En revanche, cette esthétique a tendance à être associée à un corps ultra-maigre. Chez Saint Laurent, je me suis retrouvée transpercée par les hanches des mannequins qui traversaient leurs leggings pendant qu’elles marchaient. Quand Victoria Beckham a dit avant son émission qu’elle adorait les tailleurs aux épaules fortes mais « avec les jambes qui dépassent », je n’ai pas pu m’empêcher de penser qu’elle ne parlait pas de cuisses comme les miennes. Pendant ce temps, le « gender fluid », qui faisait fureur il y a quelques années, a pratiquement disparu des grandes scènes de la mode. Les designers qui aimaient parler de « jouer avec le genre » se sont tus sur le sujet, probablement parce qu’il n’y a rien de ludique ou d’amusant dans la façon dont nous discutons du genre en ce moment. Les chevaux sauvages ne pouvaient pas m’entraîner dans ce débat, alors je note sans jugement que la mode féminine se retranche dans ce à quoi ressemblait la mode féminine avant que la vogue des défilés mixtes ne change tout.
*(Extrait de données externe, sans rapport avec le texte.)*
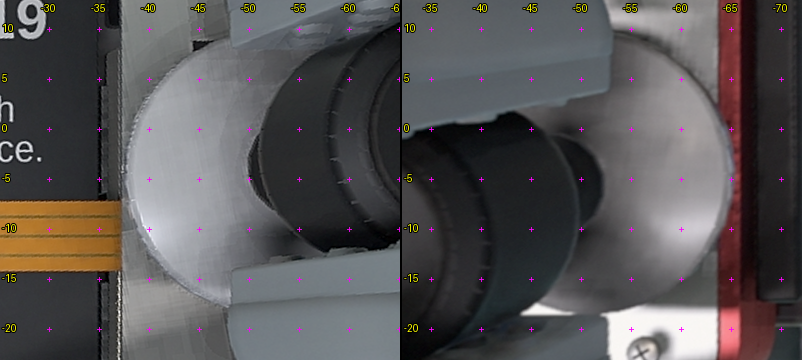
La semaine de la mode parisienne m’a laissé le sentiment que peut-être avoir l’air poli et chic n’est pas rétro. Chez Courrèges, un mannequin portant un manteau en tweed gris et des bottes d’un blanc immaculé a marché le long du podium sans jamais rompre le contact visuel avec le téléphone qu’elle tenait à deux mains. C’était curieux de voir ce qui est devenu le geste universel de notre époque s’exprimer ainsi, alors que les mannequins textaient leur chemin sur la piste et retour. Voilà à quoi ressemble la modernité; il avait un peu plus de charme pour être correctement habillé, en quelque sorte.

Après la pression vestimentaire des semaines de la mode, cette période de l’année me trouve généralement prête à me détendre dans une robe confortable et des baskets. Mais cette saison est différente. Le ditzy floral est un peu moins attrayant. Le vieux sage John Lewis l’appela le premier.